Tamaña afrenta viene radicalizándose de hace añares, más de un cuarto de siglo, y tuvo un ponderable crecimiento en la infame década menemista. El actual gobierno añadió su diezmo y consiguió su propio record. Un record que cualquier funcionario debería tener entre ceja y ceja a cada instante, máxime en sus raptos de soberbia, un pecado capital que suele prosperar en forma asombrosa en la corporación política que (allende ciertos pequeños matices) gobierna pésimamente desde hace 20 años este pequeño país asolado.
Horas antes de la difusión masiva de esos datos inapelables, Roberto Lavagna intentó ningunear la calidad de los índices del INDEC, con afirmaciones de improbable rigor técnico y nula sensibilidad política.

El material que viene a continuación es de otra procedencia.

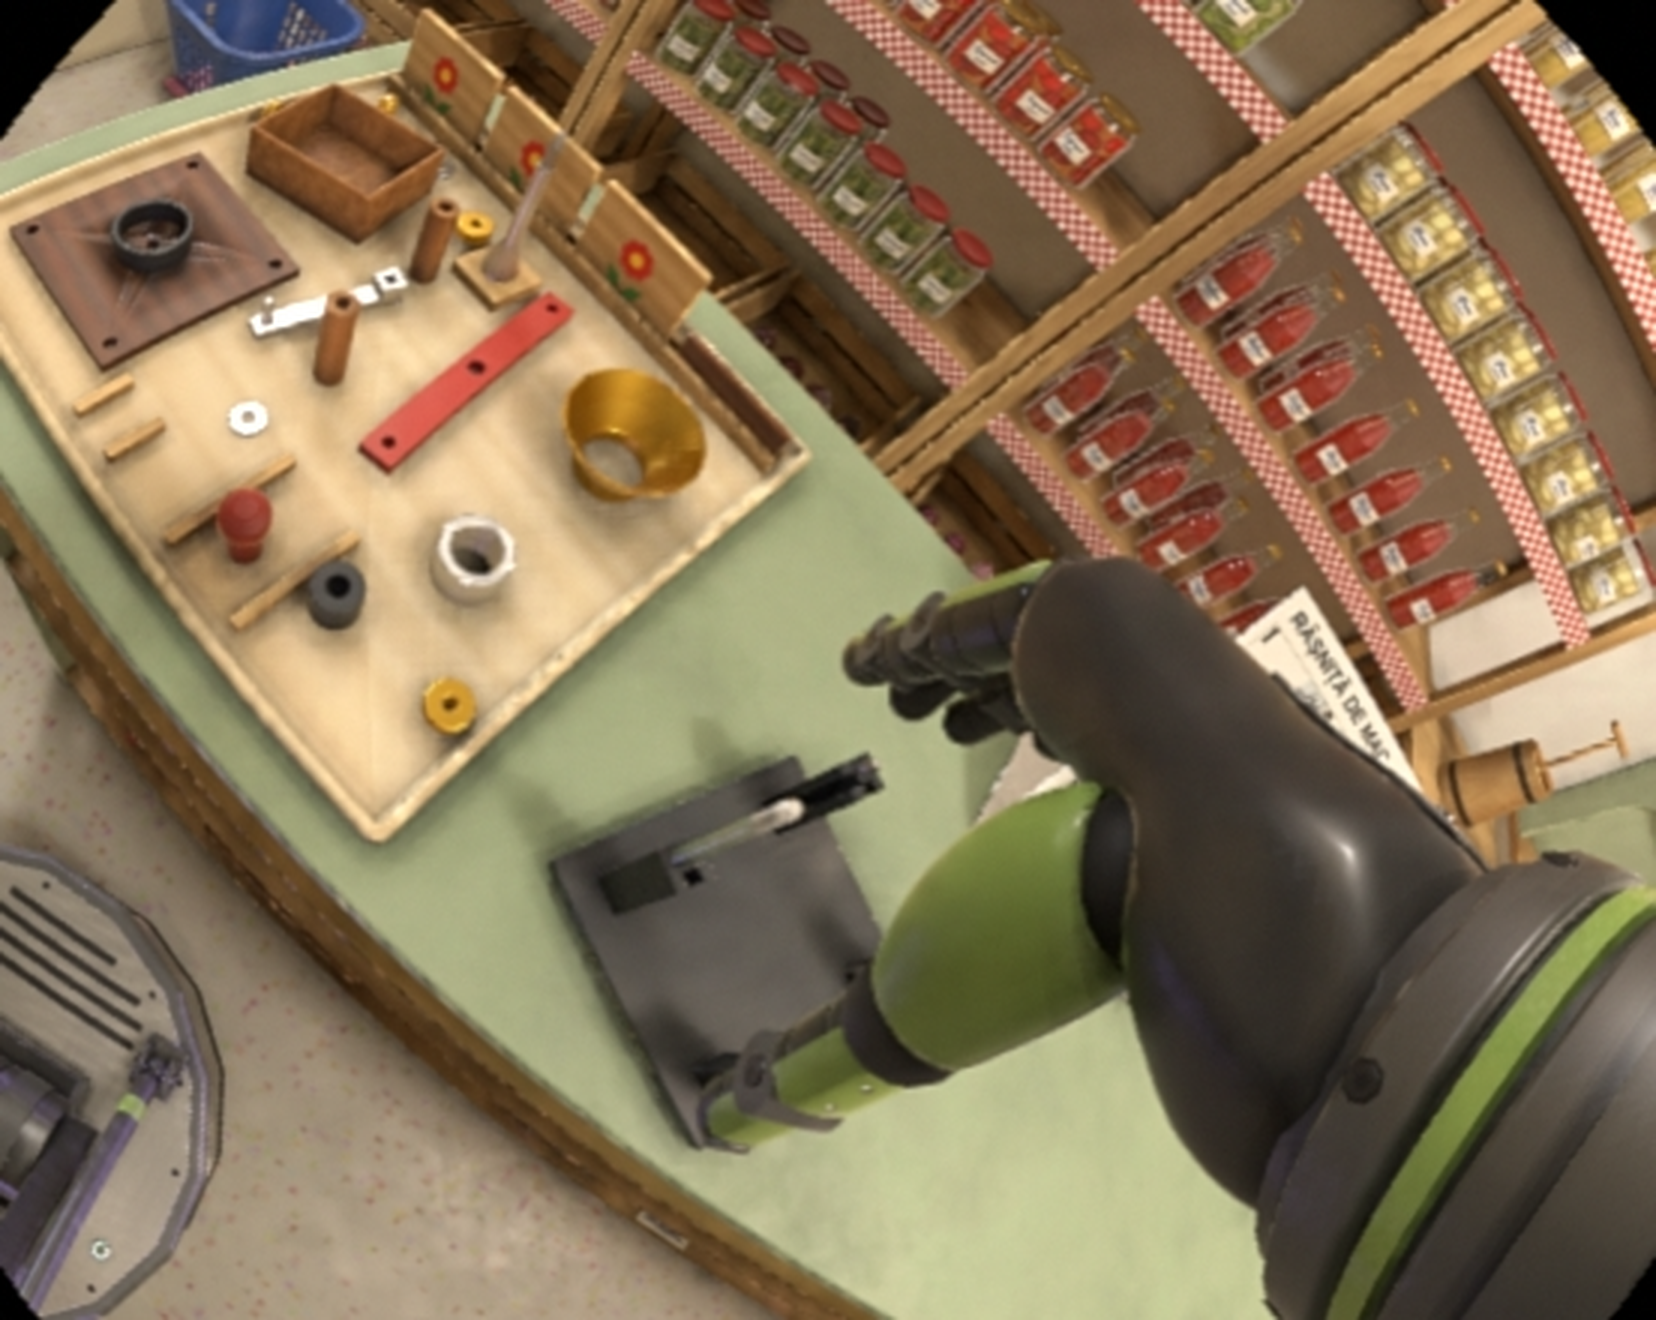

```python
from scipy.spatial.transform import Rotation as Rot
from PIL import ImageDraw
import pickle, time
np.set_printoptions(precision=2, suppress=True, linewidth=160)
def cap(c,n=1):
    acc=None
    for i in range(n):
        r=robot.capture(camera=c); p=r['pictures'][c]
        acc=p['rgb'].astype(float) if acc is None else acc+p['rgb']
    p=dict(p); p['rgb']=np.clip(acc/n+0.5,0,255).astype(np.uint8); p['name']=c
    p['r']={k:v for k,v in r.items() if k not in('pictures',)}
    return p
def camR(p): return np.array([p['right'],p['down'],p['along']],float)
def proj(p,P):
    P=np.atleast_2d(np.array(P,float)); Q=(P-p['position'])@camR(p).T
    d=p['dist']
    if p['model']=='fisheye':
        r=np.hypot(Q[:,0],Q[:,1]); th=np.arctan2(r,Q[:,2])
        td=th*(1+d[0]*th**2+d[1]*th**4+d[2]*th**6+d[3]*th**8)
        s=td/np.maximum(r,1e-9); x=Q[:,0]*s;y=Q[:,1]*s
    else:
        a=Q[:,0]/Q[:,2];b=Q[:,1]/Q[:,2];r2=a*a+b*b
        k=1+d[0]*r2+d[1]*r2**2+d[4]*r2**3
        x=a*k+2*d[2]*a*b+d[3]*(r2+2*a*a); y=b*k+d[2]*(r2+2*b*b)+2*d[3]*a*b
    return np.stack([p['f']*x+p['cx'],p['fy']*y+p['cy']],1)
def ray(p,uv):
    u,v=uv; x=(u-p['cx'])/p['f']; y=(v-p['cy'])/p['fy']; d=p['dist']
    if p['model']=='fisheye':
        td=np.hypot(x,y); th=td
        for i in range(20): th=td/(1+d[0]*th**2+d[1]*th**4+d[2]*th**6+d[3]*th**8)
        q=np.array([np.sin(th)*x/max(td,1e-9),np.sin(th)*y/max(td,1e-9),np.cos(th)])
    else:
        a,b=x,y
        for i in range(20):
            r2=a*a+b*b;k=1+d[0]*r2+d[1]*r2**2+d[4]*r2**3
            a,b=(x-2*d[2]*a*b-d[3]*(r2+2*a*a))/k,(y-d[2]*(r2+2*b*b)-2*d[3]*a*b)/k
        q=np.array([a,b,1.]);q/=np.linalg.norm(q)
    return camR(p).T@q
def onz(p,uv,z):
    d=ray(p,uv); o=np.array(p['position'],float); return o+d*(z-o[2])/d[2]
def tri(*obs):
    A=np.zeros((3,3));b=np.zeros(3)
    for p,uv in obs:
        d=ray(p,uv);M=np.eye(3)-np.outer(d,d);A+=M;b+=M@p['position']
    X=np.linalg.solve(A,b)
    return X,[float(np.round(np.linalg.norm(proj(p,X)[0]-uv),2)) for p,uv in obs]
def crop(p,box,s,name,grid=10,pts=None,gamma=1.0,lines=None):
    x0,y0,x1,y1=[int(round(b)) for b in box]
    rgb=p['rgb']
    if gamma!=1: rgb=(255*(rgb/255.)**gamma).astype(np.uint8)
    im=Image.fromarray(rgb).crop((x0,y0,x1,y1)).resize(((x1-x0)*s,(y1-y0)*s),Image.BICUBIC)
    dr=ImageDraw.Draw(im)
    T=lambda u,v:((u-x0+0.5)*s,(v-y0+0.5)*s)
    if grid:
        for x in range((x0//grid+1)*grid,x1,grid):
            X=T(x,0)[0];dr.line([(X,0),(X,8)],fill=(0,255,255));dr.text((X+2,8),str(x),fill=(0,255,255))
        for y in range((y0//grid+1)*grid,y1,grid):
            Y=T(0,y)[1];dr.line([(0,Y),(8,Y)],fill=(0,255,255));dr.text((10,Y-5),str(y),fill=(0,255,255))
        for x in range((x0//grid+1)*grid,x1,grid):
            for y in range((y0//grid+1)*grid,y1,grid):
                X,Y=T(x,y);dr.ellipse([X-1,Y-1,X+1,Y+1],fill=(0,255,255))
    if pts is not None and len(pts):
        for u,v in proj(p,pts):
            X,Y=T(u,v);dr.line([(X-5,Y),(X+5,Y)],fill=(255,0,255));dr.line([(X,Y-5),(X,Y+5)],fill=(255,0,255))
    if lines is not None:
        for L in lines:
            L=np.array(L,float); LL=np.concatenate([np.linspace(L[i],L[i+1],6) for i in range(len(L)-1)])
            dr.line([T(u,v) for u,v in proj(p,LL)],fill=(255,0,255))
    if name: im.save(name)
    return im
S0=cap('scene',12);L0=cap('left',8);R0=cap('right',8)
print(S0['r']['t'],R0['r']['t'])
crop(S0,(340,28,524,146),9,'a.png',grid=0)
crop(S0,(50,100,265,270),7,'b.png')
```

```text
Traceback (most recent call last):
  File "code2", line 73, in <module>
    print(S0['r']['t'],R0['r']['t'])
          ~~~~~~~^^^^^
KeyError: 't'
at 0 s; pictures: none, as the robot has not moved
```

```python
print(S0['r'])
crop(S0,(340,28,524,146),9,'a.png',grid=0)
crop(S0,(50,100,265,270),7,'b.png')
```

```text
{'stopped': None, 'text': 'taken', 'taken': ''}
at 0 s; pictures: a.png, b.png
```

Buscó el pelo en la leche de cifras que responden a parámetros internacionales reconocidos, en lo que unánimemente fue leído como un vano intento de tapar el cielo con un arnero. Las mediciones son convenciones (tanto como lo son los índices de precios al consumidor que el ministro de Economía suele blandir como trofeo), pero es un dislate dudar de que, a grandes trazos, son certeras. Si Lavagna pensaba, por decir algo, que en la Argentina hay 14 millones de pobres, primero y principal estaría burdamente equivocado y, segundo, habría debido pedir la cabeza del titular del INDEC. Si piensa que hay un pequeño error de margen, más le valía callar. Voceros de Economía intentaron minimizar la gaffe explicando que la declaración “no fue un hecho político” y fue formulada a medios extranjeros sin premeditación y sin esperar que repercutiera en la Argentina. Una esperanza o ingenua o errónea en la aldea global que puso a un funcionario que suele moverse con muñeca política en un registro similar al que transitó, otrora, el intratable autoritario Domingo Cavallo.
El episodio acaso sirva para iluminar algo que le viene ocurriendo a todo el oficialismo, que es una equívoca autoponderación, producto quizá de que ha recorrido una trayectoria inusual. Este gobierno hundió a la Argentina al peor abismo económico-social de su historia, por coronación de tendencias instaladas y de sus desvaríos durante los primeros meses de 2002. La disolución nacional pareció un diagnóstico ineludible que afortunadamente no se terminó de cumplir.
La parte del león del milagro la puso la mayoría de la sociedad obstinada en mantener cordura y unidad, y que tuvo la templanza y la astucia, bien argentina, de atar con alambre lo poco que había y tratar de zafar. Y una parte la añadió el propio gobierno que consiguió salir de la ingobernabilidad que él mismo había azuzado. Así las cosas, la sensación térmica del ánimo colectivo es menos catastrófica que hace un semestre, pero la situación real sigue siendo ominosa.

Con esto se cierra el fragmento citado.